Decadencia del arte clínico y auge de la medicina high-tech

J.A. Rodríguez-Montes


En 1962, el traumatólogo R. de Vega publicó un ensayo clínico titulado Grandeza y menosprecio del arte clínico, en el que escribía “cualquier médico se percata de que los médicos, en proporción creciente, interrogan mal, exploran mal y, en consecuencia, yerran sus diagnósticos y tratamientos”. La situación ha seguido deteriorándose de tal modo que el arte clínico, que siempre ha sido el estímulo cotidiano del quehacer médico, corre ahora el riesgo de ser sustituido por la técnica y el pragmatismo al adoptar el facultativo actitudes que le alejan de sus responsabilidades con los pacientes y la sociedad. En efecto, durante las últimas décadas, la formación médica ha asumido una progresiva tecnificación de las destrezas requeridas para el ejercicio profesional. Sin que esto sea, por sí mismo, un demérito, esta evolución evidencia un desplazamiento de las habilidades clínicas basadas en la palabra y en la exploración física; no obstante, sería injusto ignorar los grandes progresos que la tecnología dedicada al servicio de la salud ha permitido alcanzar. No se trata, pues, de oponer tecnología a la relación médico-paciente, ya que no es la separación sino la conjunción de las habilidades la llave del progreso médico.

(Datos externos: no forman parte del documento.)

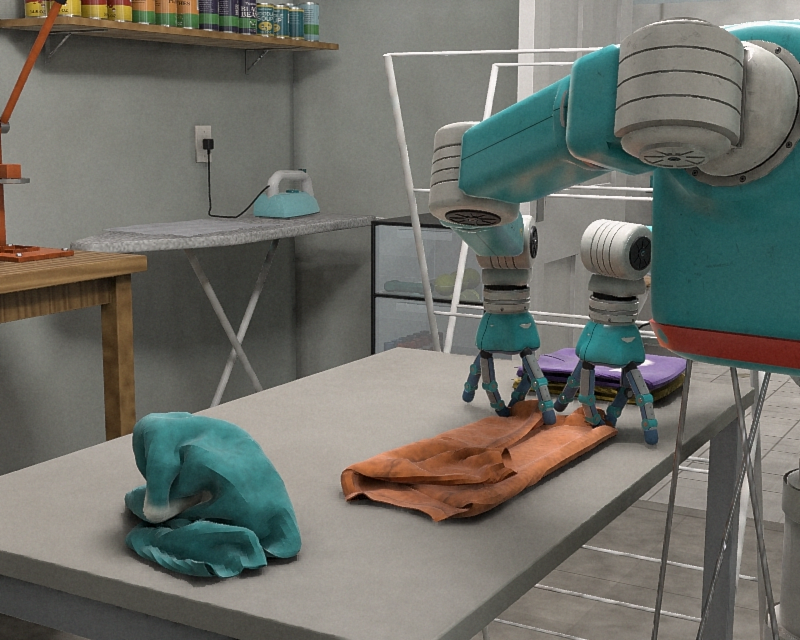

La profesión médica hoy día no sólo tiene problemas de diversa índole, sino que, además, tiene una “enfermedad” que se inicia en las facultades de Medicina, donde no siempre se le presta la atención que merece, y de la que los docentes son los únicos responsables. Durante el período de residencia es fácil de reconocer, pero no se hacen los esfuerzos necesarios para evitarla y en el mejor de los casos las medidas correctoras son ignoradas, inadecuadas o temporales. Esta “enfermedad” ha sido denominada por H. L. Fred, de la Universidad de Texas, “deficiencia de habilidades clínicas”, por la que, por definición, los afectados están mal entrenados para asistir bien a los pacientes. Y los programas de residentes aprueban un número cada vez mayor de estos “hipohábiles”: médicos que no pueden hacer una correcta historia clínica, ni una exploración física fiable, ni interpretar la información que recogen; tienen poco poder de razonamiento y escasa capacidad de comunicación con el enfermo; sin embargo, estos médicos son ávidos en pedir todo tipo de análisis y pruebas, aunque no siempre saben cuándo hay que solicitarlos ni cómo interpretarlos; también han aprendido a valorar un cúmulo de datos más que al paciente a quien pertenecen.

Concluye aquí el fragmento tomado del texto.